Though these days the term wordmonger refers to "a writer or speaker who uses language pretentiously or carelessly," please join me in proposing a new meaning. A fishmonger appreciates and promotes fish, therefore, a wordmonger does the same for words.

Thursday, October 31, 2013

Word Orphans


Word Orphans

Etymology is all about sleuthing back to the origin of words. Often, though, even the most hardworking teams of etymologists come to the end of the line still asking the word history equivalent of, “Who’s your daddy?” When a word’s parentage is in question, its word history in the dictionary is listed as “origin unknown.” This week’s post will cover just a few of the many orphans in the world of words.

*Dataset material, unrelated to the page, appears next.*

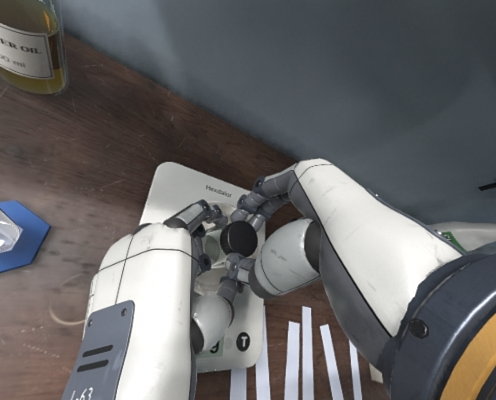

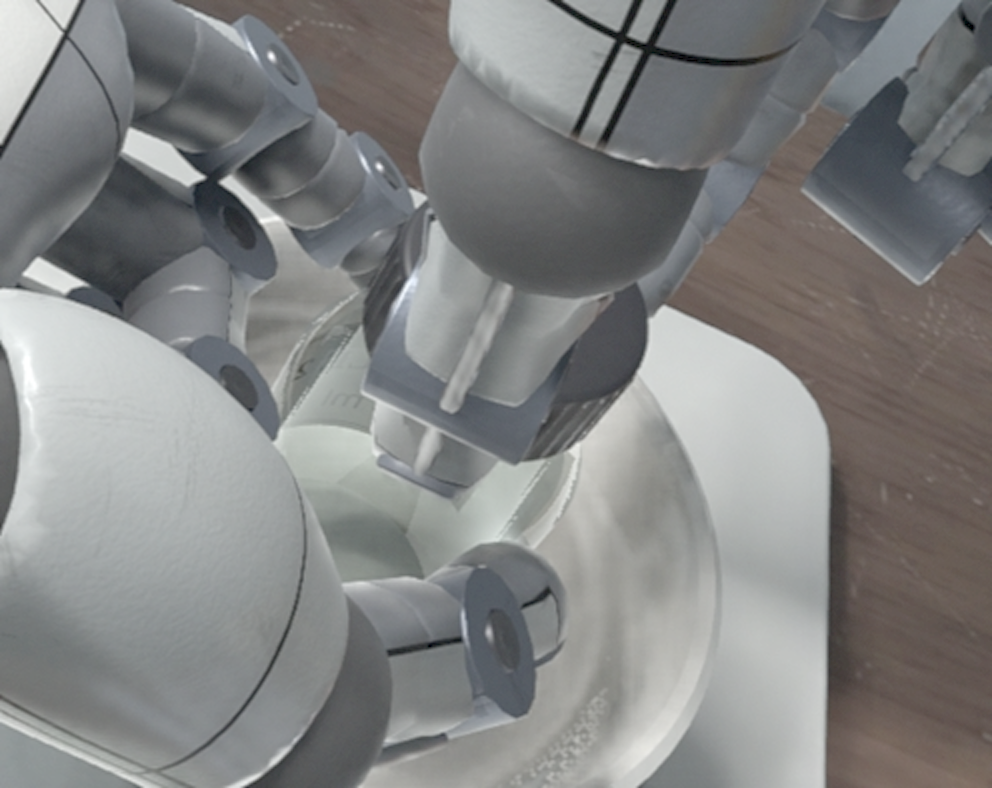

In 1809 the word hike showed up in English (spelled hyke). It meant to walk vigorously. It has no known origin, though at the time the similarly parentless word yike carried the same meaning.

Pokey, meaning jail or prison was first recorded in 1919. Some etymologists have suggested it may have come from pogie – an 1891 term meaning poorhouse, but like pokey, pogie is of unknown origin.

Pooch was first recorded in 1924. Though a few word historians believe pooch may have some relationship to the word pouch, this American-born synonym for dog has never been officially nailed down.

Hanker – as in “I’ve got a hankerin’ for possum stew” – first showed up around 1600, & though it probably came from the Dutch word hunkeren (to hanker), hunkeren is also of unknown origin.

Arbor, arboreal, arboretum & arborist all originate in the Latin word arbor, meaning tree, & showed up in English in the 1500s, but the Latin word arbor is an etymological mystery.

Squeamish showed up in English in the mid-1400s, meaning disdainful or fastidious. Its Anglo-French parent word escoymous is of unknown origin.

Scare showed up in English in the 1590s meaning to frighten. It came from the Norse word skirra, to frighten, shy from, shun, prevent or avert. Skirra is a form of the Norse word skjarr, meaning timid, shy or afraid of. Skjarr has no known parent.

About 1600 the verb rant showed up in English, meaning both to be jovial & boisterous, & to talk bombastically. It comes from randten, a Dutch word of unknown origin meaning to talk foolishly or to rave.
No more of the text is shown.